Pierwsze sekundy spotkania w wykonaniu BSF-u były fatalne. Bochnianie rozpoczęli zdekoncentrowani, już w pierwszej akcji dość łatwo zgubili krycie, nie zablokowali dobitki, tracąc bramkę na 0-1. Chwilę później powinno być 0-2, ale po stracie i braku asekuracji zespół dobrą interwencją uratował Marek Karpiak na spółkę z przeciętnymi umiejętnościami rywali. Trener Corredera musiał wziąć czas już po dwóch minutach (!), ale BSF bardzo długo albo nie miał żadnego pomysłu na grę, albo zupełnie nie był w stanie wcielić go w życie. Pojawiły się pojedyncze okazje, w najlepszej Stefano Galešić dobrze się zastawił i trafił w słupek, zawsze brakowało jednak precyzji. Bolesnych do oglądania momentów, jak choćby zderzenie Minora Cabalcety z Wojciechem Przybyłem, było wiele. Gol na 0-2 obnaża deficyty drużyny, w postaci słabego przygotowania motorycznego oraz braku koncentracji w ważnych momentach. Sebastian Leszczak przegrał pojedynek z Jeffersonem Ortízem (w ogóle gracze BSF-u mieli ogromne problemy z upilnowaniem go), a żaden z trzech kolegów nie był w stanie udzielić mu pomocy. Pierwsza połowa była jedną z najgorszych w historii BSF-u na poziomie Futsal Ekstraklasy, a patrząc na siłę rywala, może wręcz najgorszą. Z całym szacunkiem dla Widzewa, jego kadra w tym momencie nie predestynuje do niczego więcej niż walka o utrzymanie, a jednak to goście prowadzili od samego początku do końca i zgarnęli bezcenne punkty.

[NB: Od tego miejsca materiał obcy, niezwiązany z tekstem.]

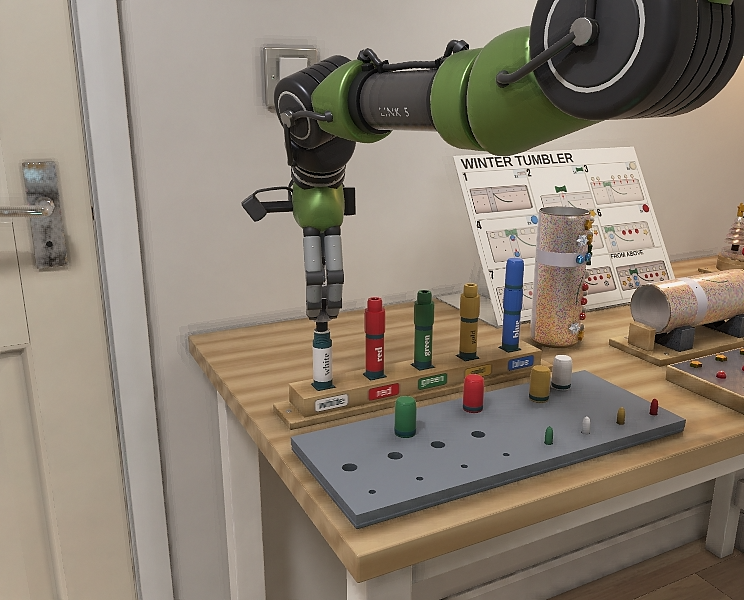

2. Jedni chcą za mało, inni za bardzo

W momencie kryzysu odpowiedzialność na swoje barki wziął Stefano Galešić. Młody chorwacki „pivot” zdobył po przerwie dwie bardzo ładne bramki, nie bał się oddawać strzałów z trudnych pozycji, był bardzo aktywny. Gdyby bochnianie jakimś cudem wygrali to spotkanie, to zostałby zapewne wybrany jego najlepszym zawodnikiem, może obok mającego dużo pracy Karpiaka. Niestety w kluczowym momencie podjął zbyt duże ryzyko, a jego nierozważny wślizg przy linii bocznej zakończył się faulem i konsekwencjami w postaci drugiej żółtej kartki. W osłabieniu BSF nie zdołał się skutecznie obronić. Galešicia należy jednak pochwalić za chęci i zaangażowanie, bo bez tego być może nie byłoby nawet wyrównania i chwilowej nadziei na osiągnięcie korzystnego rezultatu.

3. Wina sędziów?

Część kibiców jako przyczynę porażki wskazywało błędy arbitrów. Czy nie jest to jednak zbyt łatwa wymówka? Bochnianie zostali ukarani sześcioma żółtymi kartkami, co przełożyło się na jedną czerwoną, bo często byli spóźnieni i musieli się ratować przewinieniami, w obu połowach wykorzystali limit fauli. Galešić zaatakował ostro Ortíza i ja nie byłem zdziwiony, że zakończył spotkanie przedwcześnie. Pierwszą kartkę obejrzał za trafienie rywala ręką w twarz i w tamtej sytuacji trudno było dziwić się decyzji rozjemców. Sędziowie, o ile nie są przekupieni, mylą się zazwyczaj w obie strony. W tym spotkaniu ja nie dopatrzyłem się rażących błędów na niekorzyść gospodarzy, a jakieś kontrowersje w tak dynamicznym sporcie będą zawsze. Mam nadzieję, że gdy emocje już nieco opadły, fani zdobędą się na nieco głębsze refleksje na temat rywalizacji z Widzewem.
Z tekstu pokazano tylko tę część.